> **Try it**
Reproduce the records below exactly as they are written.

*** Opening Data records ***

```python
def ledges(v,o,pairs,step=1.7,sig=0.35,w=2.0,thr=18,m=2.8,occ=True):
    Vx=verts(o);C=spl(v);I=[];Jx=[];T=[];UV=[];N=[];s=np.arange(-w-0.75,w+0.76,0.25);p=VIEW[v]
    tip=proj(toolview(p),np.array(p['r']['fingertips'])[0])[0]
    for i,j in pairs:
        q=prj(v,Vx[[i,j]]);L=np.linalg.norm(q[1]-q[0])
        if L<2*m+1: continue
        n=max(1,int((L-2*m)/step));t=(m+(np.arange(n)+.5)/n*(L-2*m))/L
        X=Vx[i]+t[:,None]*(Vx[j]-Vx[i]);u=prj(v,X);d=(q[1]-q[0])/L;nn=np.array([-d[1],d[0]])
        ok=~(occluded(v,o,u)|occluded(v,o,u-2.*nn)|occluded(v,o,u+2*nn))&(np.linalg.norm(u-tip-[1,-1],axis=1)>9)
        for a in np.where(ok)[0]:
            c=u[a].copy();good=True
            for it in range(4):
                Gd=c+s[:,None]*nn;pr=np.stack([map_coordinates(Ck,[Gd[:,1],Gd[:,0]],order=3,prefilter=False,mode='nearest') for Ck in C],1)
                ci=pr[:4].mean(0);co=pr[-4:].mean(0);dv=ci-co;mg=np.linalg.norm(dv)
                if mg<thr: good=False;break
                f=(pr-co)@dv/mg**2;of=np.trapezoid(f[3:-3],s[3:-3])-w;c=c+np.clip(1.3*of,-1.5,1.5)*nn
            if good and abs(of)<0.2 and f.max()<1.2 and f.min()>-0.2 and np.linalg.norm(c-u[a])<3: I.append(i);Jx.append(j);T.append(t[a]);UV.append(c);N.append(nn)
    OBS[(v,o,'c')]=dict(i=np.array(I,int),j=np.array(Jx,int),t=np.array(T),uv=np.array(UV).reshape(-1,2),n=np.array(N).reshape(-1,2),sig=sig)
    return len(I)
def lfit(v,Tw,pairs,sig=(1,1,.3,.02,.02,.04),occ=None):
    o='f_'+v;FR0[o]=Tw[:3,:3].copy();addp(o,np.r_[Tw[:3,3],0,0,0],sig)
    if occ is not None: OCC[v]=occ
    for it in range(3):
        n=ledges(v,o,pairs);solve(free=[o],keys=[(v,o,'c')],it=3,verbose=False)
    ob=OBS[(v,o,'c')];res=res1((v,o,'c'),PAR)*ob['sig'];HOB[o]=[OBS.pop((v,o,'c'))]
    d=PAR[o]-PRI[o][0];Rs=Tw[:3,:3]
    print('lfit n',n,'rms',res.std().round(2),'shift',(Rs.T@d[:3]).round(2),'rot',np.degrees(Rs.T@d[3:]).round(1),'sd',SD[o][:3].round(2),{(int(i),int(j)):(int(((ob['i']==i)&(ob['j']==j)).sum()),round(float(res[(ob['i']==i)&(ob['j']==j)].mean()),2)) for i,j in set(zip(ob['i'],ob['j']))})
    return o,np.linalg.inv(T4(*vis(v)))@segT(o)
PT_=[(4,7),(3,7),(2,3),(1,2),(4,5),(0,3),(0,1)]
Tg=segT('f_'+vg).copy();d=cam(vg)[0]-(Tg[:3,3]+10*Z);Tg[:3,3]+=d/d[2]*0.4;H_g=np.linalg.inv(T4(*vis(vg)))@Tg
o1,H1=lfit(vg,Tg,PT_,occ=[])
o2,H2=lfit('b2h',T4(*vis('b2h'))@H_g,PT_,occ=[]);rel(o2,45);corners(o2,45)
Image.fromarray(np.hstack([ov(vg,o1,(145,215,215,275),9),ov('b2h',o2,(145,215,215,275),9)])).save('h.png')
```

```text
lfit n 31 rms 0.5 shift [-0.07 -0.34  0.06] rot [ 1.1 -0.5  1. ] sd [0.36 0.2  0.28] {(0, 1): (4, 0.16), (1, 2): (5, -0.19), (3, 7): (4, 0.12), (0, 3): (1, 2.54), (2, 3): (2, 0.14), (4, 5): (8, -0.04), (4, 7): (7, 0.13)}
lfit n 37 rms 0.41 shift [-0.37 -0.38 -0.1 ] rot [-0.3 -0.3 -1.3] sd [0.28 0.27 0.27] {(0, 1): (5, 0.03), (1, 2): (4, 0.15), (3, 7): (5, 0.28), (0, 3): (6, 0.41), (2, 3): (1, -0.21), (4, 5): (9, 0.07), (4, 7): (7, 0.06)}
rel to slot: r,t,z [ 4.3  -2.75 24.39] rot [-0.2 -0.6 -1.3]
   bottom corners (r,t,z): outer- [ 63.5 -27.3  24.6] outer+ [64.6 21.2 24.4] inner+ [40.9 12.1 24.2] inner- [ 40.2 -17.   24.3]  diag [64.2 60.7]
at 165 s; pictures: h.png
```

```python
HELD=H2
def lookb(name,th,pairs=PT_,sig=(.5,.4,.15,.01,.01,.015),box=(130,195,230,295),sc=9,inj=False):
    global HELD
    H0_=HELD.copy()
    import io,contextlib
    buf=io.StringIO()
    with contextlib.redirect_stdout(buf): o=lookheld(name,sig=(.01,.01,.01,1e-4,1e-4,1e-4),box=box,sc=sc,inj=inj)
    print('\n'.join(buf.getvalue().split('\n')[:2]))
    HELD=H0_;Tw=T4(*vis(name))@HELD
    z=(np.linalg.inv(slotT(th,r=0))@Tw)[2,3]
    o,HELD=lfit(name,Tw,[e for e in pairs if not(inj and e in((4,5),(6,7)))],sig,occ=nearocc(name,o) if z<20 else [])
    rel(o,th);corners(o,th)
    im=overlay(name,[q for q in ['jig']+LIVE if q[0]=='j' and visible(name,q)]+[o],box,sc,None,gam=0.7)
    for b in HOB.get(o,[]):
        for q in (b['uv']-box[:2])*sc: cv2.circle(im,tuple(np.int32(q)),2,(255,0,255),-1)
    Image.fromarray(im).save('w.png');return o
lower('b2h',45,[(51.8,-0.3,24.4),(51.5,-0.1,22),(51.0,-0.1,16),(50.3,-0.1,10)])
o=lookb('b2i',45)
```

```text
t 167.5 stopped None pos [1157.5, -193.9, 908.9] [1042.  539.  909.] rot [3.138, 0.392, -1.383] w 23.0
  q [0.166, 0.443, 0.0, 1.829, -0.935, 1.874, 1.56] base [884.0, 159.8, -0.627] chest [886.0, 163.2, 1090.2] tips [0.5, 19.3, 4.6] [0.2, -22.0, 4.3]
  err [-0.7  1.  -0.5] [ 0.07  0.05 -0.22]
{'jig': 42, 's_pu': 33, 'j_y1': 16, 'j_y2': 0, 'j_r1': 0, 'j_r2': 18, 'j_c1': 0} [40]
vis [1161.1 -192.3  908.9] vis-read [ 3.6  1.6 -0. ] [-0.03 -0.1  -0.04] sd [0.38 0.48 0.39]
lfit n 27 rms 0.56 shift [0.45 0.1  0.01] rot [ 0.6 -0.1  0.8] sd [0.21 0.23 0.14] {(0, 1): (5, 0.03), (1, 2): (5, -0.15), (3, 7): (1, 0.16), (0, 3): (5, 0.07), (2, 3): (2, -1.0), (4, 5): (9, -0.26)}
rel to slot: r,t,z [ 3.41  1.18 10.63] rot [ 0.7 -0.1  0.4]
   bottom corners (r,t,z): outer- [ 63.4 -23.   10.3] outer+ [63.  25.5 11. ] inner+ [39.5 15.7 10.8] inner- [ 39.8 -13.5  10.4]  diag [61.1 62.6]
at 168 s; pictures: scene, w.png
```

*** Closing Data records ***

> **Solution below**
```python
def ledges(v,o,pairs,step=1.7,sig=0.35,w=2.0,thr=18,m=2.8,occ=True):
    Vx=verts(o);C=spl(v);I=[];Jx=[];T=[];UV=[];N=[];s=np.arange(-w-0.75,w+0.76,0.25);p=VIEW[v]
    tip=proj(toolview(p),np.array(p['r']['fingertips'])[0])[0]
    for i,j in pairs:
        q=prj(v,Vx[[i,j]]);L=np.linalg.norm(q[1]-q[0])
        if L<2*m+1: continue
        n=max(1,int((L-2*m)/step));t=(m+(np.arange(n)+.5)/n*(L-2*m))/L
        X=Vx[i]+t[:,None]*(Vx[j]-Vx[i]);u=prj(v,X);d=(q[1]-q[0])/L;nn=np.array([-d[1],d[0]])
        ok=~(occluded(v,o,u)|occluded(v,o,u-2.*nn)|occluded(v,o,u+2*nn))&(np.linalg.norm(u-tip-[1,-1],axis=1)>9)
        for a in np.where(ok)[0]:
            c=u[a].copy();good=True
            for it in range(4):
                Gd=c+s[:,None]*nn;pr=np.stack([map_coordinates(Ck,[Gd[:,1],Gd[:,0]],order=3,prefilter=False,mode='nearest') for Ck in C],1)
                ci=pr[:4].mean(0);co=pr[-4:].mean(0);dv=ci-co;mg=np.linalg.norm(dv)
                if mg<thr: good=False;break
                f=(pr-co)@dv/mg**2;of=np.trapezoid(f[3:-3],s[3:-3])-w;c=c+np.clip(1.3*of,-1.5,1.5)*nn
            if good and abs(of)<0.2 and f.max()<1.2 and f.min()>-0.2 and np.linalg.norm(c-u[a])<3: I.append(i);Jx.append(j);T.append(t[a]);UV.append(c);N.append(nn)
    OBS[(v,o,'c')]=dict(i=np.array(I,int),j=np.array(Jx,int),t=np.array(T),uv=np.array(UV).reshape(-1,2),n=np.array(N).reshape(-1,2),sig=sig)
    return len(I)
def lfit(v,Tw,pairs,sig=(1,1,.3,.02,.02,.04),occ=None):
    o='f_'+v;FR0[o]=Tw[:3,:3].copy();addp(o,np.r_[Tw[:3,3],0,0,0],sig)
    if occ is not None: OCC[v]=occ
    for it in range(3):
        n=ledges(v,o,pairs);solve(free=[o],keys=[(v,o,'c')],it=3,verbose=False)
    ob=OBS[(v,o,'c')];res=res1((v,o,'c'),PAR)*ob['sig'];HOB[o]=[OBS.pop((v,o,'c'))]
    d=PAR[o]-PRI[o][0];Rs=Tw[:3,:3]
    print('lfit n',n,'rms',res.std().round(2),'shift',(Rs.T@d[:3]).round(2),'rot',np.degrees(Rs.T@d[3:]).round(1),'sd',SD[o][:3].round(2),{(int(i),int(j)):(int(((ob['i']==i)&(ob['j']==j)).sum()),round(float(res[(ob['i']==i)&(ob['j']==j)].mean()),2)) for i,j in set(zip(ob['i'],ob['j']))})
    return o,np.linalg.inv(T4(*vis(v)))@segT(o)
PT_=[(4,7),(3,7),(2,3),(1,2),(4,5),(0,3),(0,1)]
Tg=segT('f_'+vg).copy();d=cam(vg)[0]-(Tg[:3,3]+10*Z);Tg[:3,3]+=d/d[2]*0.4;H_g=np.linalg.inv(T4(*vis(vg)))@Tg
o1,H1=lfit(vg,Tg,PT_,occ=[])
o2,H2=lfit('b2h',T4(*vis('b2h'))@H_g,PT_,occ=[]);rel(o2,45);corners(o2,45)
Image.fromarray(np.hstack([ov(vg,o1,(145,215,215,275),9),ov('b2h',o2,(145,215,215,275),9)])).save('h.png')
```

```text
lfit n 31 rms 0.5 shift [-0.07 -0.34  0.06] rot [ 1.1 -0.5  1. ] sd [0.36 0.2  0.28] {(0, 1): (4, 0.16), (1, 2): (5, -0.19), (3, 7): (4, 0.12), (0, 3): (1, 2.54), (2, 3): (2, 0.14), (4, 5): (8, -0.04), (4, 7): (7, 0.13)}
lfit n 37 rms 0.41 shift [-0.37 -0.38 -0.1 ] rot [-0.3 -0.3 -1.3] sd [0.28 0.27 0.27] {(0, 1): (5, 0.03), (1, 2): (4, 0.15), (3, 7): (5, 0.28), (0, 3): (6, 0.41), (2, 3): (1, -0.21), (4, 5): (9, 0.07), (4, 7): (7, 0.06)}
rel to slot: r,t,z [ 4.3  -2.75 24.39] rot [-0.2 -0.6 -1.3]
   bottom corners (r,t,z): outer- [ 63.5 -27.3  24.6] outer+ [64.6 21.2 24.4] inner+ [40.9 12.1 24.2] inner- [ 40.2 -17.   24.3]  diag [64.2 60.7]
at 165 s; pictures: h.png
```

```python
HELD=H2
def lookb(name,th,pairs=PT_,sig=(.5,.4,.15,.01,.01,.015),box=(130,195,230,295),sc=9,inj=False):
    global HELD
    H0_=HELD.copy()
    import io,contextlib
    buf=io.StringIO()
    with contextlib.redirect_stdout(buf): o=lookheld(name,sig=(.01,.01,.01,1e-4,1e-4,1e-4),box=box,sc=sc,inj=inj)
    print('\n'.join(buf.getvalue().split('\n')[:2]))
    HELD=H0_;Tw=T4(*vis(name))@HELD
    z=(np.linalg.inv(slotT(th,r=0))@Tw)[2,3]
    o,HELD=lfit(name,Tw,[e for e in pairs if not(inj and e in((4,5),(6,7)))],sig,occ=nearocc(name,o) if z<20 else [])
    rel(o,th);corners(o,th)
    im=overlay(name,[q for q in ['jig']+LIVE if q[0]=='j' and visible(name,q)]+[o],box,sc,None,gam=0.7)
    for b in HOB.get(o,[]):
        for q in (b['uv']-box[:2])*sc: cv2.circle(im,tuple(np.int32(q)),2,(255,0,255),-1)
    Image.fromarray(im).save('w.png');return o
lower('b2h',45,[(51.8,-0.3,24.4),(51.5,-0.1,22),(51.0,-0.1,16),(50.3,-0.1,10)])
o=lookb('b2i',45)
```

```text
t 167.5 stopped None pos [1157.5, -193.9, 908.9] [1042.  539.  909.] rot [3.138, 0.392, -1.383] w 23.0
  q [0.166, 0.443, 0.0, 1.829, -0.935, 1.874, 1.56] base [884.0, 159.8, -0.627] chest [886.0, 163.2, 1090.2] tips [0.5, 19.3, 4.6] [0.2, -22.0, 4.3]
  err [-0.7  1.  -0.5] [ 0.07  0.05 -0.22]
{'jig': 42, 's_pu': 33, 'j_y1': 16, 'j_y2': 0, 'j_r1': 0, 'j_r2': 18, 'j_c1': 0} [40]
vis [1161.1 -192.3  908.9] vis-read [ 3.6  1.6 -0. ] [-0.03 -0.1  -0.04] sd [0.38 0.48 0.39]
lfit n 27 rms 0.56 shift [0.45 0.1  0.01] rot [ 0.6 -0.1  0.8] sd [0.21 0.23 0.14] {(0, 1): (5, 0.03), (1, 2): (5, -0.15), (3, 7): (1, 0.16), (0, 3): (5, 0.07), (2, 3): (2, -1.0), (4, 5): (9, -0.26)}
rel to slot: r,t,z [ 3.41  1.18 10.63] rot [ 0.7 -0.1  0.4]
   bottom corners (r,t,z): outer- [ 63.4 -23.   10.3] outer+ [63.  25.5 11. ] inner+ [39.5 15.7 10.8] inner- [ 39.8 -13.5  10.4]  diag [61.1 62.6]
at 168 s; pictures: scene, w.png
```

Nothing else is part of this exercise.